New Denmark
Numéro : 154« On sait même pas ce qu’on cherche… »
par Marcel Jean
On se souviendra que dans Derrière moi, deuxième long métrage de Rafaël Ouellet après Le cèdre penché, une adolescente se liait d’amitié, pour son plus grand malheur, avec une jeune femme qui la livrait à un vil marchand de chair fraîche. L’histoire débutait dans un petit village – Dégelis, au bord du lac Témiscouata – pour se terminer en ville. Troisième long métrage de Ouellet, New Denmark reprend plusieurs des éléments du film précédent. Là encore, l’histoire se passe à Dégelis. Là encore, une adolescente disparaît. Mais, cette fois-ci, le récit ne se concentre pas sur la mécanique de la disparition, mais plutôt sur ses conséquences : Carla, 16 ans, recherche sa sœur Margarete, dont elle placarde la photo partout où elle le peut.
La disparition de Margarete, dans ce village isolé où il ne se passe rien, semble presque naturelle, comme si c’était le résultat d’un trop-plein d’énergie, la seule option possible pour échapper à l’inertie, à l’atmosphère mortifère de l’endroit. Fuir, jusque dans la mort s’il le faut, comme le personnage de Léa l’avait fait naïvement dans Derrière moi. Mais, pendant la majeure partie du film, le mystère reste entier quant au destin de Margarete… Seule Carla, secondée par quelques amies, mène l’enquête avec résignation, sans indice, sans moyens, comme si celle-ci était au fond une alternative au désœuvrement. « On sait même pas ce qu’on cherche », dira d’ailleurs une des copines, dans l’une des rares répliques de ce film peu bavard.

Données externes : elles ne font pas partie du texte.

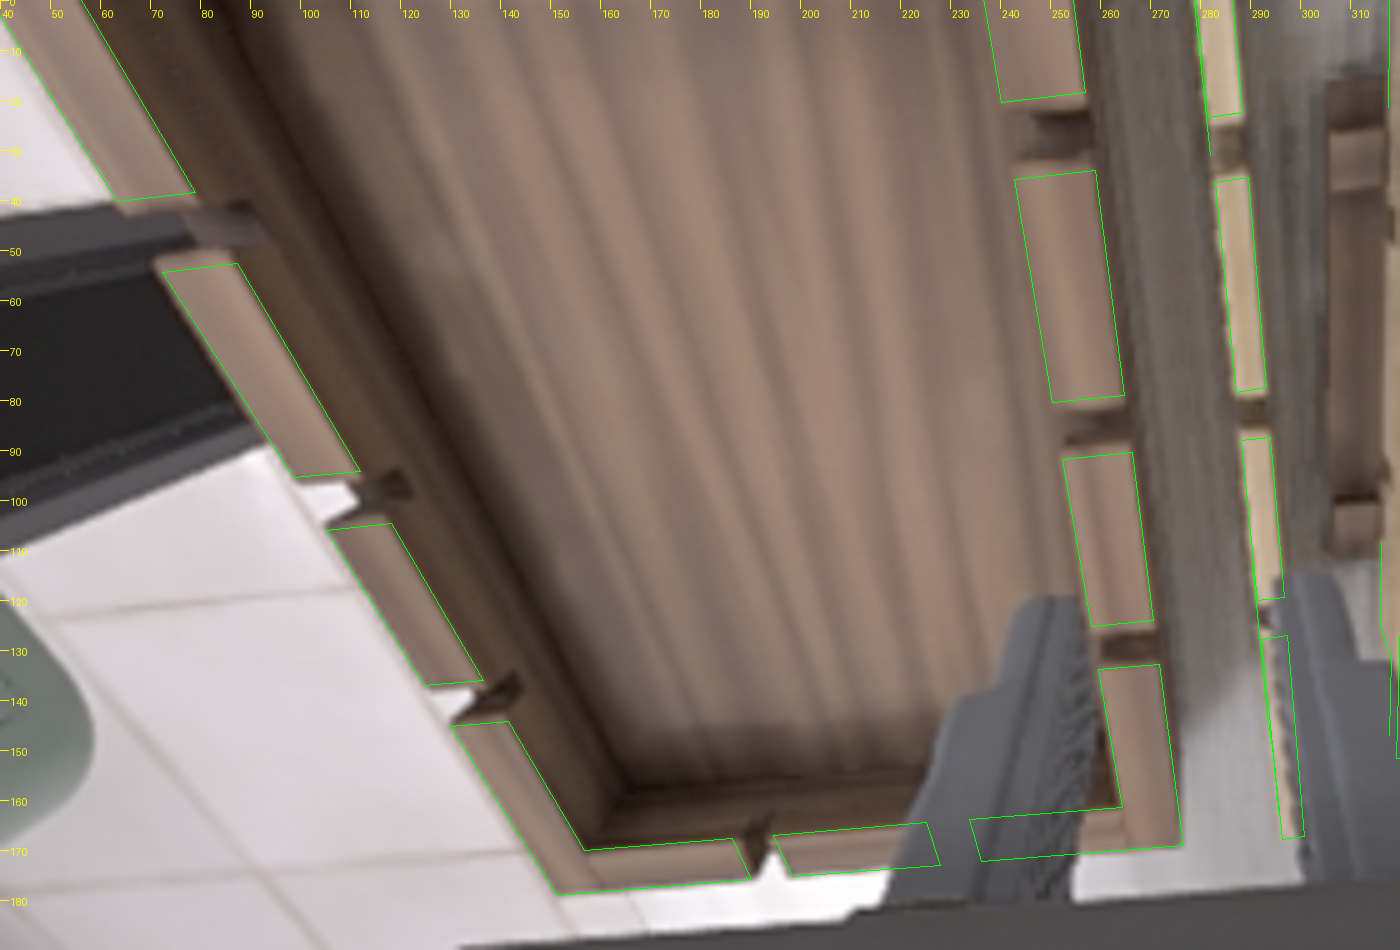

Comme dans Derrière moi, les adolescentes jouent au foot pour se purger de ce qui leur reste d’énergie. Mais leurs gestes n’arrivent pas à faire de sens, le jeu n’arrive pas à prendre forme, la torpeur prend encore une fois le dessus : Carla reçoit un ballon dans le dos, on s’organise avec nonchalance…
Carla se rend à Rivière-du-Loup et à Rimouski, dort dans la chambre d’un commis voyageur à la voix éteinte, personnage énigmatique mais finalement inoffensif. Des cultivateurs trouvent le corps de Margarete. Fin de l’enquête. Que s’est-il passé ? Nous ne le saurons pas. L’essentiel est ailleurs, on vous l’a déjà laissé entendre : dans l’impression qu’ont ces jeunes d’être coupés du monde, dans leur énergie qui semble se dissoudre dans le paysage, comme s’ils étaient vampirisés par la forêt, par le lac, par cet espace qui décourage toutes les initiatives, par ces ciels lourds qui écrasent plus qu’ils n’invitent à s’élever.
Le talent de Rafaël Ouellet réside largement dans son sens du cadre, dans sa capacité à scruter les visages, à observer les corps, à inscrire ceux-ci dans le paysage, à saisir le moindre geste de ces adolescentes pour donner une forme cinématographique à leur « état d’âme », à cet état d’attente, de latence, comme si la vie ne s’était pas encore manifestée, comme si le vide était tel que le moindre signe de la vie était une menace (voir les destins tragiques de Léa et de Margarete). Mais New Denmark est moins pessimiste que Derrière moi, et un espoir jaillit de la présence du petit ami de Margarete, un musicien qui transcende sa peine en composant une chanson, que vient interpréter Carla. À ce premier acte de création en succède un autre, qui prend la forme d’une deuxième quête, alors que Carla et une amie se rendent à New Denmark, au Nouveau-Brunswick. Voyage réel ou fantasmé, ce périple ouvre sur le monde, laisse enfin entrevoir d’autres possibilités, fait entrer une nouvelle énergie. Devant les quelques phrases d’accueil prononcées en danois par une serveuse blonde en costume traditionnel, Carla sourit enfin.
Québec, 2009. Ré., scé., ph. et mont. : Rafaël Ouellet. Son : Daniel Fontaine-Bégin. Direct. art. : Claudie Bouchard. Prod. : Rafaël Ouellet, Daniel Fontaine-Bégin, Claudie Bouchard. Int. : Carla Turcotte, Alexandra Soucy, Sophie Bérubé, Gilles-Vincent Martel, Marco Bentz, Guillaume Audet. 73 minutes.